QCE Economics - Unit 3 - International trade

Balance of Payments and Foreign Investment | QCE Economics

Learn the current account, capital and financial account, balance of trade, foreign debt and foreign investment for QCE Economics Unit 3.

Updated 2026-05-18 - 4 min read

QCAA official coverage - Economics 2025 v1.4

Exact syllabus points covered

  1. Comprehend and describe key concepts using economic terminology, including balance of payments, balance of trade, capital and financial account, current account deficit, current account, foreign investment, foreign debt and external stability.
  2. Comprehend, explain and classify a country's international transactions into current and capital account statements.
  3. Comprehend and explain the significance of foreign investment to Australian economic development, e.g. to finance mining booms.
  4. Select data and information to analyse and evaluate patterns of Australia's balance of payments including the current account and balance of trade over the last 5 or 10 years, including the percentage change.
  5. Select data and information to analyse and evaluate cyclical and structural causes and effects of Australian current and capital account trends.
  6. Select data and information to analyse and evaluate the significance of movements within the balance of payments on the domestic economy, from a variety of perspectives, e.g. import and export suppliers, and buyers.
  7. Select data and information to analyse and evaluate the significance of Australia's foreign debt position and foreign investment longitudinally.
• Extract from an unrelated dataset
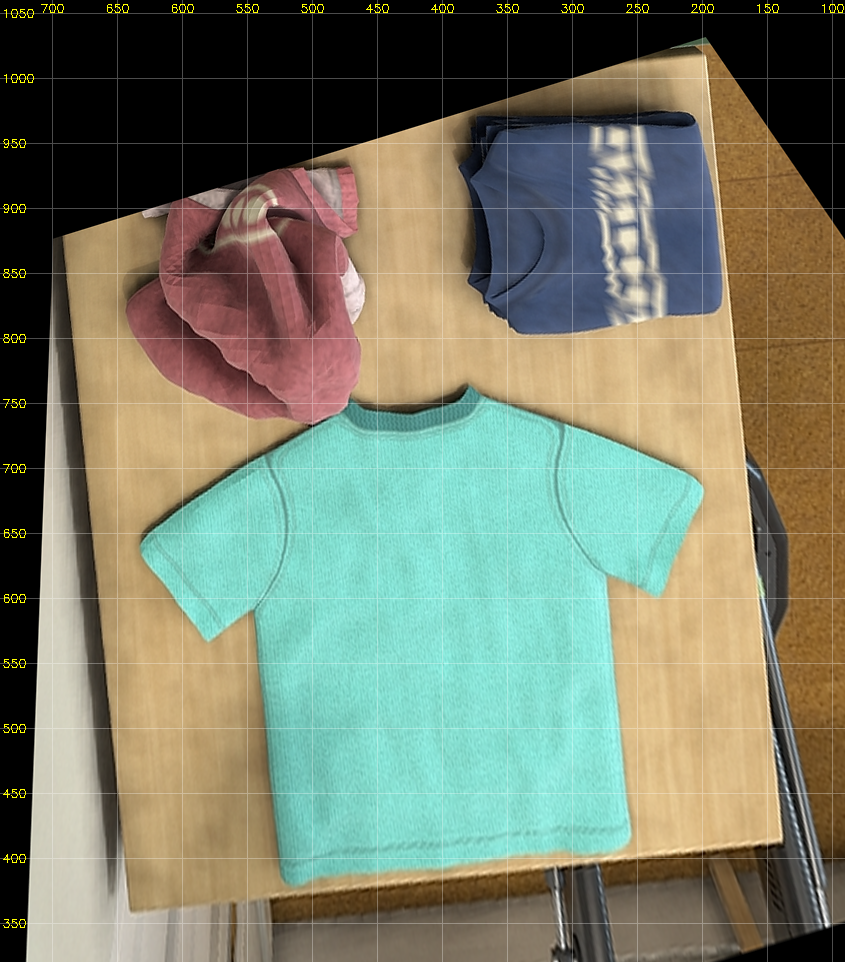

The balance of payments records transactions between residents of Australia and the rest of the world over a period of time. It is a structured way to answer: what money is flowing in, what money is flowing out, and what does that reveal about external stability?

The two main accounts

The balance of payments has two major sections.

| Account | What it records | Examples | |---|---|---| | Current account | Trade in goods and services, income flows and transfers | iron ore exports, imported vehicles, dividends paid to foreign investors, remittances | | Capital and financial account | Capital transfers and financial investment flows | foreign direct investment, portfolio investment, loans, reserve asset changes |

For QCE, the current account and the capital and financial account are usually analysed together because one side often helps finance the other.

Current account

The current account includes:

  • goods exports and imports
  • services exports and imports
  • primary income, such as wages, interest, rent, profit and dividends
  • secondary income, such as transfers and aid

The balance of trade is exports minus imports of goods and services:

$ \text{Balance of trade}=X-M $

A trade surplus occurs when exports exceed imports. A trade deficit occurs when imports exceed exports.
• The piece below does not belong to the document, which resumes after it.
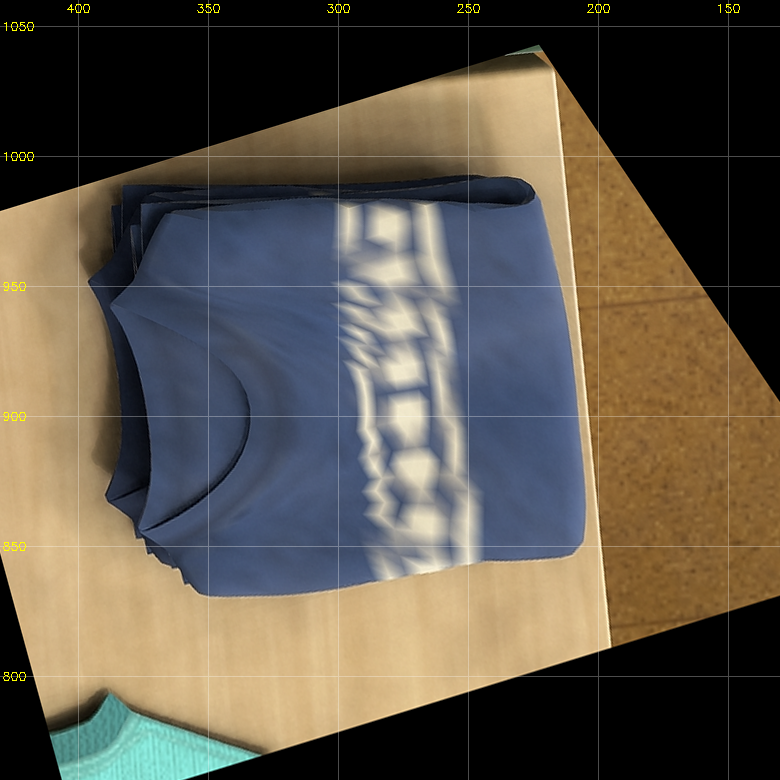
The current account balance is broader than the balance of trade because it also includes income and transfers.

Capital and financial account

The capital and financial account records investment and financial flows. Foreign investment can be:

  • direct investment, where an investor has a significant influence over a business
  • portfolio investment, such as shares and bonds
  • loans and deposits
  • reserve asset transactions

Foreign investment can support Australian development by financing projects that domestic saving alone may not fund. Mining booms, infrastructure and business expansion often require large capital inflows.

Foreign debt and external stability

Foreign debt is money owed by Australian residents to overseas lenders. It matters for external stability because servicing debt requires interest payments, and foreign-currency debt can become more expensive if the AUD depreciates.

Foreign liabilities are not automatically bad. If foreign capital funds productive investment, future output and income may rise. The risk is higher when borrowing funds consumption, unproductive assets or projects that do not generate enough future income.

Cyclical and structural causes

Balance of payments trends can be cyclical or structural.

| Type | Meaning | Example | |---|---|---| | Cyclical | Caused by the stage of the economic cycle | During strong domestic growth, imports may rise because households and firms spend more | | Structural | Caused by long-term features of the economy | Persistent income deficits because foreign ownership of Australian assets leads to dividend and interest payments overseas |

Terms of trade movements are also important. If export prices rise relative to import prices, export receipts can improve the trade balance. If commodity prices fall, the trade balance can weaken even if export volumes do not change much.

Evaluating balance of payments movements

Always ask: who is affected?

  • Exporters benefit from strong overseas demand and favourable exchange rates.
  • Importers benefit from a stronger AUD and cheaper overseas inputs.
  • Consumers may benefit from cheaper imports.
  • Domestic firms may face stronger competition from imports.
  • Governments may worry about external stability if foreign debt servicing becomes difficult.